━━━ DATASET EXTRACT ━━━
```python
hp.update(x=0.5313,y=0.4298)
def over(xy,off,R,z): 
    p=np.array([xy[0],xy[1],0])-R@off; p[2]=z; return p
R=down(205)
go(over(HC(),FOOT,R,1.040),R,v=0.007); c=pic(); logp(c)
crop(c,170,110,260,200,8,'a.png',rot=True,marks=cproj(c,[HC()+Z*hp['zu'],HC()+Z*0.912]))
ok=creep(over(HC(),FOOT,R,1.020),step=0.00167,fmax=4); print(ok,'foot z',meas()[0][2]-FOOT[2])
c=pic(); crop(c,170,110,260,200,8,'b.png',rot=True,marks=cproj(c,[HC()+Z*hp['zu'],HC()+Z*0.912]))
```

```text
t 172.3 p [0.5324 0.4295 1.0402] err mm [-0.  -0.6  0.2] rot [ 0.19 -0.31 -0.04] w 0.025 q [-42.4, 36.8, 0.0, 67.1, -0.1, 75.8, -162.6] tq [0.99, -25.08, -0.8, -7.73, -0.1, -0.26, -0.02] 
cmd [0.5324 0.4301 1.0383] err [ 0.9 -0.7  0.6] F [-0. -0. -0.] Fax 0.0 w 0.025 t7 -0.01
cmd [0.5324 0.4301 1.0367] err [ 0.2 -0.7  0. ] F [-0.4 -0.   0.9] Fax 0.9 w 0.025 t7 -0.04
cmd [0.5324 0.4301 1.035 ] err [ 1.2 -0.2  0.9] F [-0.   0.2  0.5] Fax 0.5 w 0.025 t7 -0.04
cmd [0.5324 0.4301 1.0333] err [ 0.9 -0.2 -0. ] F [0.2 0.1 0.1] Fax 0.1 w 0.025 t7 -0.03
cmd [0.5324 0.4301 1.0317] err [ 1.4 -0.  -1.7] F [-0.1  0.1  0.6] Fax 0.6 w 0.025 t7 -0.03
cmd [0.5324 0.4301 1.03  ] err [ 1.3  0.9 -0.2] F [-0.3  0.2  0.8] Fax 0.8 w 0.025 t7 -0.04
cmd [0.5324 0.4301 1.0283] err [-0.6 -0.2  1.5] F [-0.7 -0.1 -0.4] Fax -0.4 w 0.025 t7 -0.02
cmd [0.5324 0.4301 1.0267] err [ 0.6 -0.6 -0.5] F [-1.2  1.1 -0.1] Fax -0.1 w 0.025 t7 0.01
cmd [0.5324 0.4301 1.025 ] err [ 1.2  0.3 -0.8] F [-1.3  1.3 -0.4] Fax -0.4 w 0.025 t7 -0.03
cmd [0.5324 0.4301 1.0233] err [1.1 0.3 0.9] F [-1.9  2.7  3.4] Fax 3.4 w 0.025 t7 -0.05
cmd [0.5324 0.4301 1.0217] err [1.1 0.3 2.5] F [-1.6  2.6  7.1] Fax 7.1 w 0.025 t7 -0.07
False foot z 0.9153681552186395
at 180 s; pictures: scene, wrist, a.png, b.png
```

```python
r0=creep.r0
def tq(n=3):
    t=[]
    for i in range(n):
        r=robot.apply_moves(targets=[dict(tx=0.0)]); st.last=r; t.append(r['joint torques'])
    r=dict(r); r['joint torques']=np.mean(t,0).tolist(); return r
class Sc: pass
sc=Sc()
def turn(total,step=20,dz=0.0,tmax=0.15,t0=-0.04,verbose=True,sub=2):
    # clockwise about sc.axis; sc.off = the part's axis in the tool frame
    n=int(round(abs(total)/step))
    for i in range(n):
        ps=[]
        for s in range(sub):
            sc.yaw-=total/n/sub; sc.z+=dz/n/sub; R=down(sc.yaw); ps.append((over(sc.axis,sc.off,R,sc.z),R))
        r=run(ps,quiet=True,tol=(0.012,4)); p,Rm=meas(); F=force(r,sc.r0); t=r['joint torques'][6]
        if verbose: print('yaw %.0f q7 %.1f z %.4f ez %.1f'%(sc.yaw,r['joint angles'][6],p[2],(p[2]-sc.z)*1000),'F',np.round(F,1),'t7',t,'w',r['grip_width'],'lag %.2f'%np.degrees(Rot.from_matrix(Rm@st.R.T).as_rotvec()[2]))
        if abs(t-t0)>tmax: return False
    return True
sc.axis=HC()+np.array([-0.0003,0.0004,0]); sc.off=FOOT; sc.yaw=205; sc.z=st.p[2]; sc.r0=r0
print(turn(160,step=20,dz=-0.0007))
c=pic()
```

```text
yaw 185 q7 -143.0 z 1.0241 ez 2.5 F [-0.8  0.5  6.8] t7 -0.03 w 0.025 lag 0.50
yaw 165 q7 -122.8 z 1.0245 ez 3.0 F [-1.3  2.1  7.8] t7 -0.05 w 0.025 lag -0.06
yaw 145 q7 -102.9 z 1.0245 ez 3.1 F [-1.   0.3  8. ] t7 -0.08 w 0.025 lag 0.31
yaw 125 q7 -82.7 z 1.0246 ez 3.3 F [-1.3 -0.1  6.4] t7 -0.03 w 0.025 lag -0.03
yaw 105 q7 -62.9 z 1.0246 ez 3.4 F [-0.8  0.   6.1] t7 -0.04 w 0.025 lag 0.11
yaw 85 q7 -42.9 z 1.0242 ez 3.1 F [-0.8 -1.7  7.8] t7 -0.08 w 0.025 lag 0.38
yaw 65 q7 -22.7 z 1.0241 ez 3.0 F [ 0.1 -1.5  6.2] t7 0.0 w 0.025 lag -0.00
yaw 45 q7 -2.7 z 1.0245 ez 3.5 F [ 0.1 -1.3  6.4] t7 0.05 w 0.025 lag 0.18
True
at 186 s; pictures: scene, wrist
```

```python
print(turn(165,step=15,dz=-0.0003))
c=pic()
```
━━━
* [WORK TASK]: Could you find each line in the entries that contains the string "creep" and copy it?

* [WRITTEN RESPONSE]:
ok=creep(over(HC(),FOOT,R,1.020),step=0.00167,fmax=4); print(ok,'foot z',meas()[0][2]-FOOT[2])
r0=creep.r0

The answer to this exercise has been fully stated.